Нас провели в пустой зал отправления, где все оборудование – компьютерные терминалы, телефоны и даже осветительная аппаратура – было демонтировано. Поскольку демонтаж должен был занять некоторое время, он указывал на то, что иракцы были полностью готовы к бомбовому удару и уже вывезли из аэропорта все, что считали нужным спасти. Мы раздали подарки, которые захватили с собой: коробки с шоколадом для офицеров и множество сладких наборов, которые дают детям во время полета на самолетах Virgin. Они предназначались для солдат, которые могли отправить их своим семьям. Затем я услышал шум снаружи, и через стеклянные двери вошел Тед Хит во главе большой группы мужчин, женщин и детей. Они выглядели бледными в лучах ламп дневного света. Едва увидев нас, они закричали от радости и побежали навстречу, чтобы обнять.
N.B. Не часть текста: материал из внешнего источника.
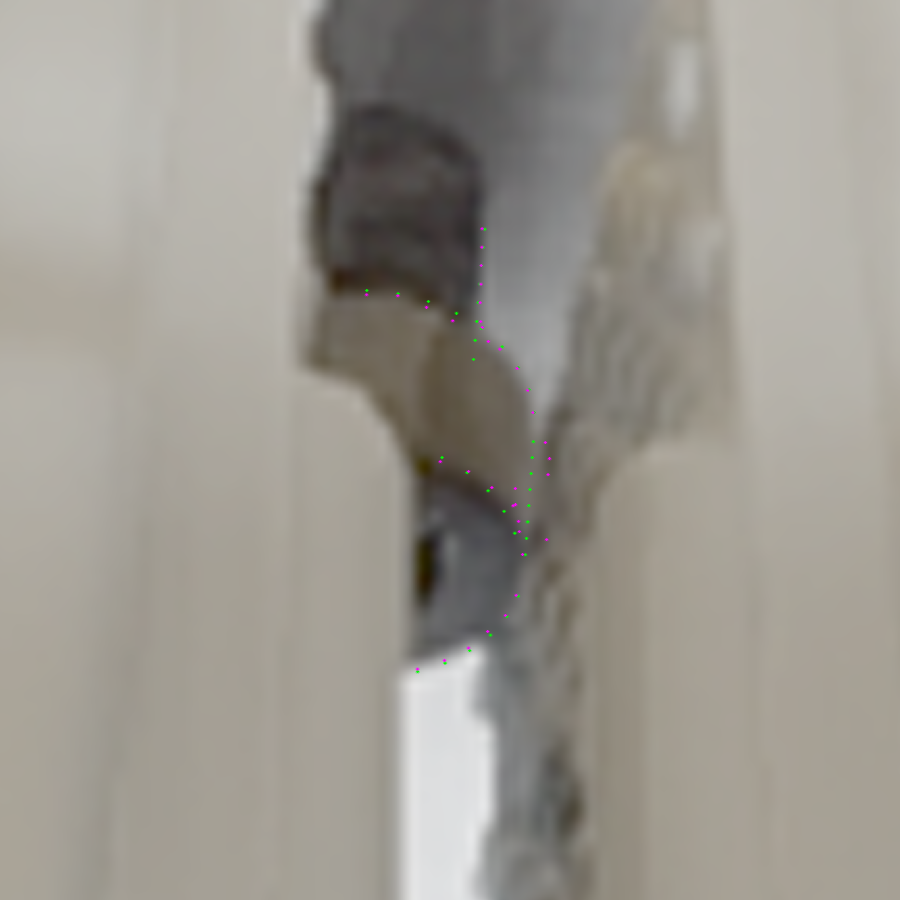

Тед улыбался, смеялся и всем пожимал руки.
Вскоре я понял, что не все эти люди улетят с нами. Они смеялись и обнимали друг друга, слезы катились по их лицам. Снаружи солдаты разгружали упаковки с медикаментами, которые мы привезли с собой. Мы открыли бутылки с шампанским и пили друг за друга и за тех, кто вынужден остаться. Я нашел зятя Фрэнка Хесси, и мы обнялись. Беременная филиппинская женщина, которая должна была расстаться с мужем, подошла ко мне. Она плакала. Другому мужчине пришлось передать свою трехлетнюю дочку няне и попрощаться с ней. Я просто обнял его. Я не мог больше ничего сделать. У нас обоих в глазах стояли слезы. У меня тоже есть дети.